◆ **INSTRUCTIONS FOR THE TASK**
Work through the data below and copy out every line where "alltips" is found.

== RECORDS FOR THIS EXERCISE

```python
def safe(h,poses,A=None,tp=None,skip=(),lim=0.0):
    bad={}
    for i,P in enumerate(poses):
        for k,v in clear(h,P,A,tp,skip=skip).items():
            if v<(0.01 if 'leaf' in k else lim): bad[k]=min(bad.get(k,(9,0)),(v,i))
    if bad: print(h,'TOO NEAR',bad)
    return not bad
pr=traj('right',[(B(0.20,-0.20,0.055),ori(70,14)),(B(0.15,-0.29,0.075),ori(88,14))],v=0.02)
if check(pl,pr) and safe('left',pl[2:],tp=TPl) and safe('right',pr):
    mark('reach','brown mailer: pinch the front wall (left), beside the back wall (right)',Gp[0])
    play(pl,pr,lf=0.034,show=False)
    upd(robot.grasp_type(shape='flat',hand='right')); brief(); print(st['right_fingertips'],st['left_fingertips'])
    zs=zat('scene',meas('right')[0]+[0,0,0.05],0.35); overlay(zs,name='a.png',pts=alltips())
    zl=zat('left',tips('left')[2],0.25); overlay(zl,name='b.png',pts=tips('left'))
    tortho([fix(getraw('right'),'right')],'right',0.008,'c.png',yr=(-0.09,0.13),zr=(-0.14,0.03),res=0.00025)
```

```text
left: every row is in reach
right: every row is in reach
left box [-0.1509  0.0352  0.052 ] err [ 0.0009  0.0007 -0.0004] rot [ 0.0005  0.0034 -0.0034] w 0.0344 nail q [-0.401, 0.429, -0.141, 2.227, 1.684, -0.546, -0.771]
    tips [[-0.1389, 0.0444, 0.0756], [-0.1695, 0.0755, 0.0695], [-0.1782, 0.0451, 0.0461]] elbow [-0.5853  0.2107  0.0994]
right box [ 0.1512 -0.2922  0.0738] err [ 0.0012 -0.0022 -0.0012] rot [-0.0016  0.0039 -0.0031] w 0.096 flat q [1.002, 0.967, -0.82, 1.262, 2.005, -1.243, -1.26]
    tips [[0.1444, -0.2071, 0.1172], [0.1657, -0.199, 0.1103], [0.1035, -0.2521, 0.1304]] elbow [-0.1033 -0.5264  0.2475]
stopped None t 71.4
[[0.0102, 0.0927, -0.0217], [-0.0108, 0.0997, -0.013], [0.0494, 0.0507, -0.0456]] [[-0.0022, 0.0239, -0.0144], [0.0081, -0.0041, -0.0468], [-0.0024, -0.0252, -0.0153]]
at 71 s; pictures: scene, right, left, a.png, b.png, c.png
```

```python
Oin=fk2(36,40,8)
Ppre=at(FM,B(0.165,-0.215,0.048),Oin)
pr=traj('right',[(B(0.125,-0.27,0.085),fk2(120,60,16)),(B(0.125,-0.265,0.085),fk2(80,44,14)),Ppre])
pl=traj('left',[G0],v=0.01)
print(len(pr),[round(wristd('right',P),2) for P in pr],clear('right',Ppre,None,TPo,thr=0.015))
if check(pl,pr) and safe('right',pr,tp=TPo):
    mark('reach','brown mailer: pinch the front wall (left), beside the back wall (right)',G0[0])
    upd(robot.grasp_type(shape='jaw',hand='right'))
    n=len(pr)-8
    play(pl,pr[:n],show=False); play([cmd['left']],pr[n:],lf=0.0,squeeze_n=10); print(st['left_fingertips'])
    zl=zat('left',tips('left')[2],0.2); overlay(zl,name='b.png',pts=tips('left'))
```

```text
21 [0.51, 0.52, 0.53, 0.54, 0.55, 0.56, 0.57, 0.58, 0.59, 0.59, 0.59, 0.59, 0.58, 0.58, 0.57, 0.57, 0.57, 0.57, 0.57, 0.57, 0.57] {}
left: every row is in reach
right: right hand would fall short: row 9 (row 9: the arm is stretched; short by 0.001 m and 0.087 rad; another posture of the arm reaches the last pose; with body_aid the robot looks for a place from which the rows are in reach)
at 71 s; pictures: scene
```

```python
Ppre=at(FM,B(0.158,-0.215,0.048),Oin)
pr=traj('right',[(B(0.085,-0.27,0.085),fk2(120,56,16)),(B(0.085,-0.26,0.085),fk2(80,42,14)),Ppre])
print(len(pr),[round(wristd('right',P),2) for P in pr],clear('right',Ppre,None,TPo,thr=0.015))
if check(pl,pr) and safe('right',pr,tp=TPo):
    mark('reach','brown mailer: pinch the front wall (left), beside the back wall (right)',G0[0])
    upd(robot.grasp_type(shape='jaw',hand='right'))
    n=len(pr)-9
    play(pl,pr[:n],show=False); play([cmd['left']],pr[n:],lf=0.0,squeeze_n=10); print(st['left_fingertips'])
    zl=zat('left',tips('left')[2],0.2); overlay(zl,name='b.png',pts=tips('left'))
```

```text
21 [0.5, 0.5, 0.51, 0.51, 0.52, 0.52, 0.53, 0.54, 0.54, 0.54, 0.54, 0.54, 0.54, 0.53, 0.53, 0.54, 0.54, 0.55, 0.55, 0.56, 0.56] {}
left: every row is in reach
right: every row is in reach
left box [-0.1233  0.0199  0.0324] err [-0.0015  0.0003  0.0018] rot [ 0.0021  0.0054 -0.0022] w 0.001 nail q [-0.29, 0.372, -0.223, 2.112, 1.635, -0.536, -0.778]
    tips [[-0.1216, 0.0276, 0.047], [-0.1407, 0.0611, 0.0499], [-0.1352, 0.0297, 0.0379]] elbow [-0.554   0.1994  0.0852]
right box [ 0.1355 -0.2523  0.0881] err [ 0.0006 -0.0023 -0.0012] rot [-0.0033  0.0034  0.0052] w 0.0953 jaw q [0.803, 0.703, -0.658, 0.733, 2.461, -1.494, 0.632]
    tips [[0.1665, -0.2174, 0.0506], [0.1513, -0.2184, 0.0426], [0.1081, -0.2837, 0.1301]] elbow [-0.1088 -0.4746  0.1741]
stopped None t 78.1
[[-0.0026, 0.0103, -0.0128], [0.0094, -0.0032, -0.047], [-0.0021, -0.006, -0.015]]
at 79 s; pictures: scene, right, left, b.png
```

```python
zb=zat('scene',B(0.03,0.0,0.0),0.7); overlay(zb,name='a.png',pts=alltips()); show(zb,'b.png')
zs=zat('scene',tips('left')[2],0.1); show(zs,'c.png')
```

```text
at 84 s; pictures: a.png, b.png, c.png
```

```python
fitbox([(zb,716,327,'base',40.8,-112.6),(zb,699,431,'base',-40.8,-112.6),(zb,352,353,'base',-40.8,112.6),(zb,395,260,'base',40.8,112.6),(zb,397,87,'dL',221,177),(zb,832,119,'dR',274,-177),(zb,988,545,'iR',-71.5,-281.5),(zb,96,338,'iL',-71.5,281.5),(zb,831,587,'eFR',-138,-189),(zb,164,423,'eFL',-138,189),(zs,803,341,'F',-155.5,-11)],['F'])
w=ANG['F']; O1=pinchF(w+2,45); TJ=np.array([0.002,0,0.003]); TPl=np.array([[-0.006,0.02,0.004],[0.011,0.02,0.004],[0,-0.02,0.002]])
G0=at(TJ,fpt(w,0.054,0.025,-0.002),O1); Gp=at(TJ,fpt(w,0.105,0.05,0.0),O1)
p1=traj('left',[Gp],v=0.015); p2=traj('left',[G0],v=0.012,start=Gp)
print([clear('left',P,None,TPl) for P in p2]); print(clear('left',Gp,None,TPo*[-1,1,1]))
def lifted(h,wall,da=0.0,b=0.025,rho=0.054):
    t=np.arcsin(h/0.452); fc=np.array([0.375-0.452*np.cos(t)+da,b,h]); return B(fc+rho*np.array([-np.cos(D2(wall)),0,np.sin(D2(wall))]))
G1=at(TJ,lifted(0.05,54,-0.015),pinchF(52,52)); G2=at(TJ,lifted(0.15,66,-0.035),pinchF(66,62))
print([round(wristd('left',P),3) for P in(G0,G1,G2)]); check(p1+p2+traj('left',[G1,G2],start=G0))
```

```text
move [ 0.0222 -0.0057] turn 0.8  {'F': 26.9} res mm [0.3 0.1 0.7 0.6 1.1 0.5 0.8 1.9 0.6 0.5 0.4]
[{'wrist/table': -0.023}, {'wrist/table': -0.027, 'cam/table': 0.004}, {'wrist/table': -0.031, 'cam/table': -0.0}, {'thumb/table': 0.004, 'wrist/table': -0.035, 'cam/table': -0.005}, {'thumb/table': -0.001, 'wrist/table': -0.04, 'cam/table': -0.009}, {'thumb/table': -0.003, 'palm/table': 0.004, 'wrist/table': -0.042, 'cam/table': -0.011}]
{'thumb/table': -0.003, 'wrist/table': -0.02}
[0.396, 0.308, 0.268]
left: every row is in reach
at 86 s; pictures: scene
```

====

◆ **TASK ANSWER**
    zs=zat('scene',meas('right')[0]+[0,0,0.05],0.35); overlay(zs,name='a.png',pts=alltips())
zb=zat('scene',B(0.03,0.0,0.0),0.7); overlay(zb,name='a.png',pts=alltips()); show(zb,'b.png')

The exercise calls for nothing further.